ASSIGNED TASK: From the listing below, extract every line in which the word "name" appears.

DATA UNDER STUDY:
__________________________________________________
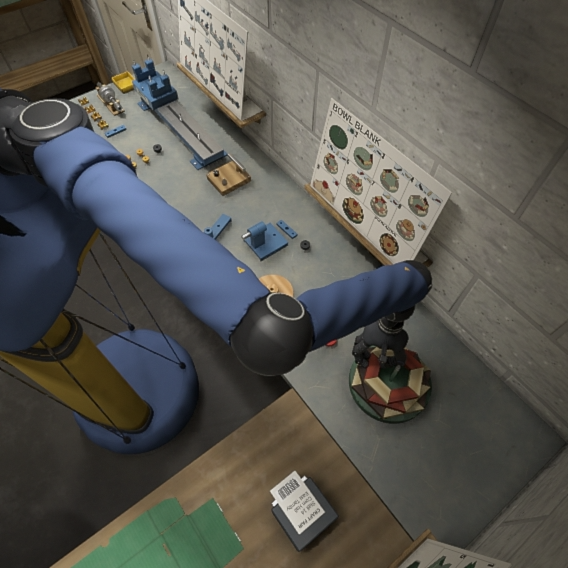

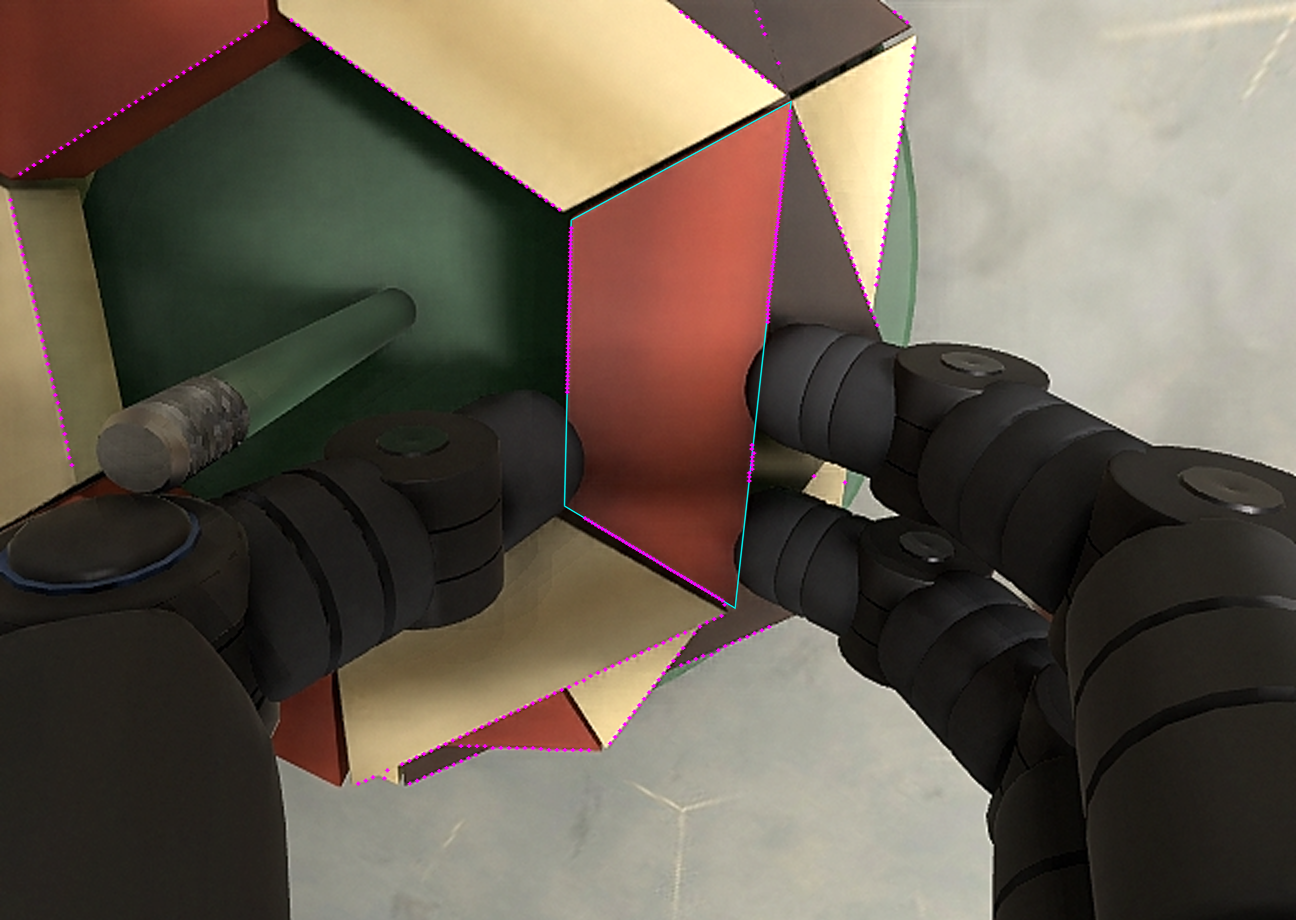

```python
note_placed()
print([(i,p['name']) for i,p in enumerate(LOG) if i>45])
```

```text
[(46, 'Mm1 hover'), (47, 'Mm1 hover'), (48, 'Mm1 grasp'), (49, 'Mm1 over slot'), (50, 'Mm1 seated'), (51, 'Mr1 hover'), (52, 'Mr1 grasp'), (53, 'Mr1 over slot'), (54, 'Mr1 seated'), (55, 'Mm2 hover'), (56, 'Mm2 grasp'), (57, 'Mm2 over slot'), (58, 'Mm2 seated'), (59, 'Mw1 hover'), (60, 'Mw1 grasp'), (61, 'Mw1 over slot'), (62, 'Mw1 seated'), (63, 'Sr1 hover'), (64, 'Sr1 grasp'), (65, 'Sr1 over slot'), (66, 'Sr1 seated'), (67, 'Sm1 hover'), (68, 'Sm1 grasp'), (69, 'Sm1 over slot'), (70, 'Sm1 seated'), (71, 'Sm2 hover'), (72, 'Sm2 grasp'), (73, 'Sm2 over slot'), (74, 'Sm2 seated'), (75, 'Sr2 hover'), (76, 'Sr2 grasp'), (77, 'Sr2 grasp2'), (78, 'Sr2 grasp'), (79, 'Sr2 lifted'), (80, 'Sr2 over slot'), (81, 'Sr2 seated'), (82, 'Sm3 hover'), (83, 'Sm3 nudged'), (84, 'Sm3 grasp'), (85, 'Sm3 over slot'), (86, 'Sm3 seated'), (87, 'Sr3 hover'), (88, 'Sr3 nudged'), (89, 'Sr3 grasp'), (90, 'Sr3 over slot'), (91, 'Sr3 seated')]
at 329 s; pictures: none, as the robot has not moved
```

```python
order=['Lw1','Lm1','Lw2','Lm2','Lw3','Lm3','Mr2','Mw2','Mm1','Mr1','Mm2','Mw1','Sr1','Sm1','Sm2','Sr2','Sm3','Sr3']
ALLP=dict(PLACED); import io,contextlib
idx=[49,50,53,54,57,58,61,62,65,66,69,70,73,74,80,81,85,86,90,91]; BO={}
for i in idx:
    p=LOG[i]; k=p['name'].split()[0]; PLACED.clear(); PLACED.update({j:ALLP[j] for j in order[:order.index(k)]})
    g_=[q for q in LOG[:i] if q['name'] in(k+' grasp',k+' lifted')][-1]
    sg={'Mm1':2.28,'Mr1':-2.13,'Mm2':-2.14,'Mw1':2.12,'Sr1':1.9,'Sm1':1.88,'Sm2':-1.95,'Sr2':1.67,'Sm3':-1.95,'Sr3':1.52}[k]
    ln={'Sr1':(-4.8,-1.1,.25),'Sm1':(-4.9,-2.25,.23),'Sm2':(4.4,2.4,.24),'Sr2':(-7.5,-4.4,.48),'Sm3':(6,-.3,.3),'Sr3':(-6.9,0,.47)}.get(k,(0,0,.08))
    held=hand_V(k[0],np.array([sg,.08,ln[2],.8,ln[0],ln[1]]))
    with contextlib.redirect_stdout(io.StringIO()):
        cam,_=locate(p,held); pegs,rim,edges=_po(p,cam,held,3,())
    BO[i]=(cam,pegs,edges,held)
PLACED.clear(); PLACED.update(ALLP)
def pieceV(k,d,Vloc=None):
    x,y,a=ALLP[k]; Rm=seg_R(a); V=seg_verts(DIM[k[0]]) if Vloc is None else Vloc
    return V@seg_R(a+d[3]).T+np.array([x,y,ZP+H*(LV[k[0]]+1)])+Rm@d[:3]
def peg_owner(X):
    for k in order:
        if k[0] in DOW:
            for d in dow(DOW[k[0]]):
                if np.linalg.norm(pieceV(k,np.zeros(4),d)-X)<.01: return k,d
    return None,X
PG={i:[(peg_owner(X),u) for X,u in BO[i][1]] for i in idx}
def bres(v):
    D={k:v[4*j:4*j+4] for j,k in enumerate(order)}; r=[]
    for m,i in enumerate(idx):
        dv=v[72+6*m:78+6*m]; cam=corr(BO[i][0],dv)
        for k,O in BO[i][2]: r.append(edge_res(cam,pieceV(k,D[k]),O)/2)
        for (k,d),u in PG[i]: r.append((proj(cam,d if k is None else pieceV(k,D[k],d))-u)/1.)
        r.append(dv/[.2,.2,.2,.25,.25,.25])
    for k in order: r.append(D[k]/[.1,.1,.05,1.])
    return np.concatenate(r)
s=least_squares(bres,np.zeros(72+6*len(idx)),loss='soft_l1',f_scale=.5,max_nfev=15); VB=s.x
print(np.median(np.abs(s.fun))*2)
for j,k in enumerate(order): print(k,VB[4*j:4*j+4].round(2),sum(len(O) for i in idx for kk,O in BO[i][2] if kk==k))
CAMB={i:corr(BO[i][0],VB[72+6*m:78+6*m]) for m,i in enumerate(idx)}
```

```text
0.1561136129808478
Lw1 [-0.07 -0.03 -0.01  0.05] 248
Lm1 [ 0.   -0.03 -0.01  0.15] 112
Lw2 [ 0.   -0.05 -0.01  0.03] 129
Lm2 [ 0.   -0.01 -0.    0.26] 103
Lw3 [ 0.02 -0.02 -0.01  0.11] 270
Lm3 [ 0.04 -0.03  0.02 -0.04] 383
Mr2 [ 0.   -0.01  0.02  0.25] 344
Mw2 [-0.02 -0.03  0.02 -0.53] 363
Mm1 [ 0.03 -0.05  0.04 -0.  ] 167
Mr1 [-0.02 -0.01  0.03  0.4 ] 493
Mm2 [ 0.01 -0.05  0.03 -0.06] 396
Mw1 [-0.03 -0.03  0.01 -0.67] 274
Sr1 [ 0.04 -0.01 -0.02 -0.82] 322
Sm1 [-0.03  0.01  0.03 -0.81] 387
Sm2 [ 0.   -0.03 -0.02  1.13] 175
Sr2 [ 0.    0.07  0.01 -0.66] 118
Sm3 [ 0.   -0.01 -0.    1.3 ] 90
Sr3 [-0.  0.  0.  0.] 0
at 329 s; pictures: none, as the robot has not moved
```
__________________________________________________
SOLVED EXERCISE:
print([(i,p['name']) for i,p in enumerate(LOG) if i>45])
    p=LOG[i]; k=p['name'].split()[0]; PLACED.clear(); PLACED.update({j:ALLP[j] for j in order[:order.index(k)]})
    g_=[q for q in LOG[:i] if q['name'] in(k+' grasp',k+' lifted')][-1]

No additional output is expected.